Is mobile phone use can actually lead to a complication for our health? Is it as bad as at first seems after reading the news headlines, as “This is what WhatsApp does to your back”? Well, there are nuances. Let’s see what they are.
First, the position of flexed neck and head forward is not exclusive to the use of mobile phones or tablets : a student in front of a book or some notes have a similar (or even worse position if the book is supported on a table and just below his head) that similarly it affects you. We just have to remember (or experience who would now touch) our time students to realize the position we used to keep in the classroom or library is practically the same. It is true that with the emergence of mobile and tablet maintain this position much longer per day, and may have been why have jumped alarms.
An illuminating article is the physiotherapist Carlos Castano “Your neck, mobile and famous 27 kilos”, which dissects the study of Hansraj and brings up some studies on the underlying issue that really should concern: Would more neck flexion and head forward position are related to pain in the area?
Hansraj speaks in his study of stress, strength and weight to which is subjected the cervical spine with a higher or lower neck flexion, but not the relationship between neck pain or back with these factors. In fact, as Brown points out in his article, studies like this done on nurses or the other about musicians in which the conclusion is that there is no association between the posture or position of the neck and pain (at least in these two groups).

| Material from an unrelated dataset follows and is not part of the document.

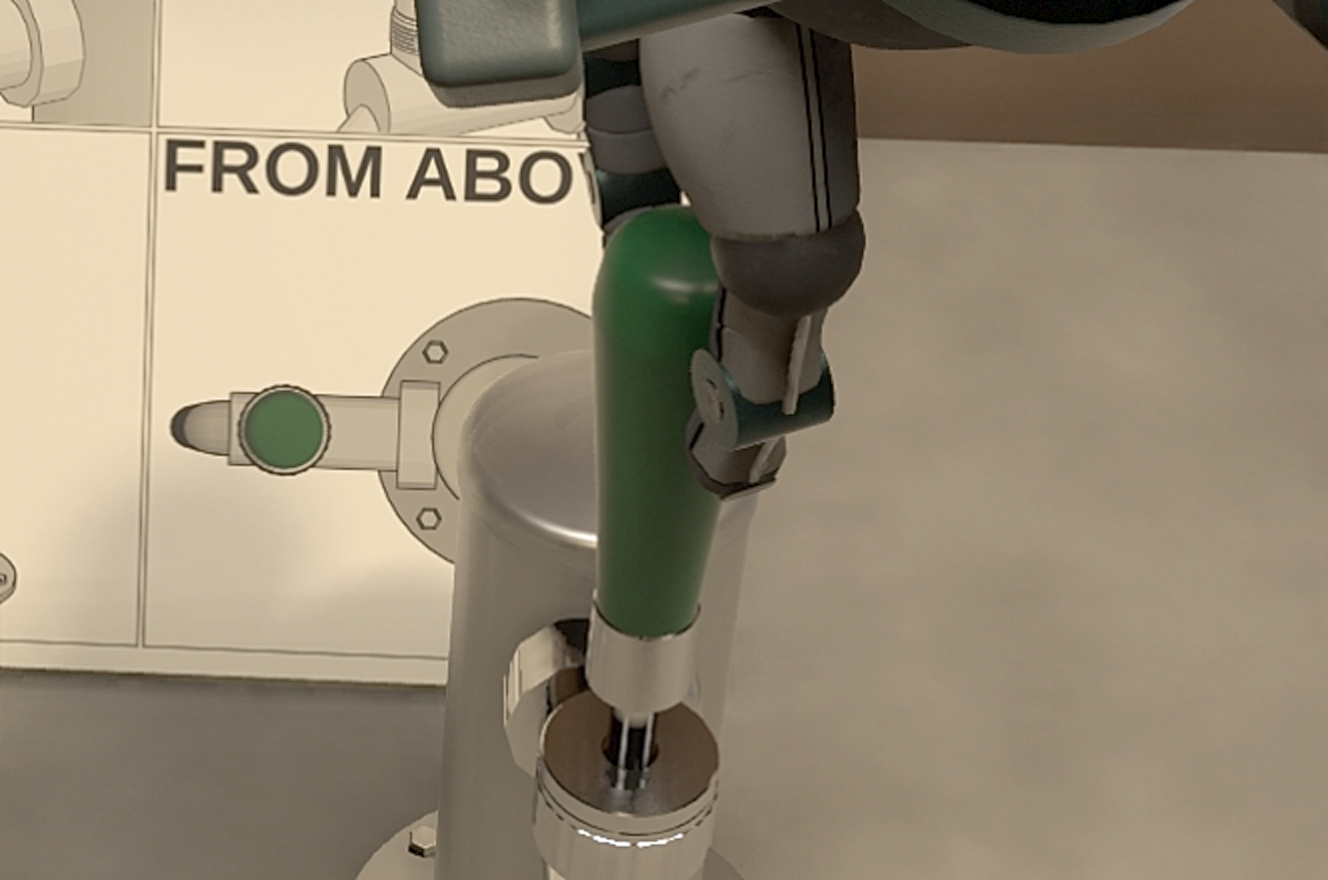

In this other study of adolescents and published in 2016, also cited by Brown, it stated that there is no association between the position of the cervical spine and head and neck pain.
So should we stop worrying?
We must not stop worrying about our position in general, whether we are reading, using your mobile phone or reading in our tablet, but we must not be alarmist : An active lifestyle in which we move every so often (remember that the human body is designed to keep moving) and a responsible use of technology are fully supported.
Raise the head of the mobile (or book) from time to time, mobilize our joints, walk to improve circulation and oxygenation of tissues and maintain regularly a position in which we are comfortable and relaxed benefit our health in the long term.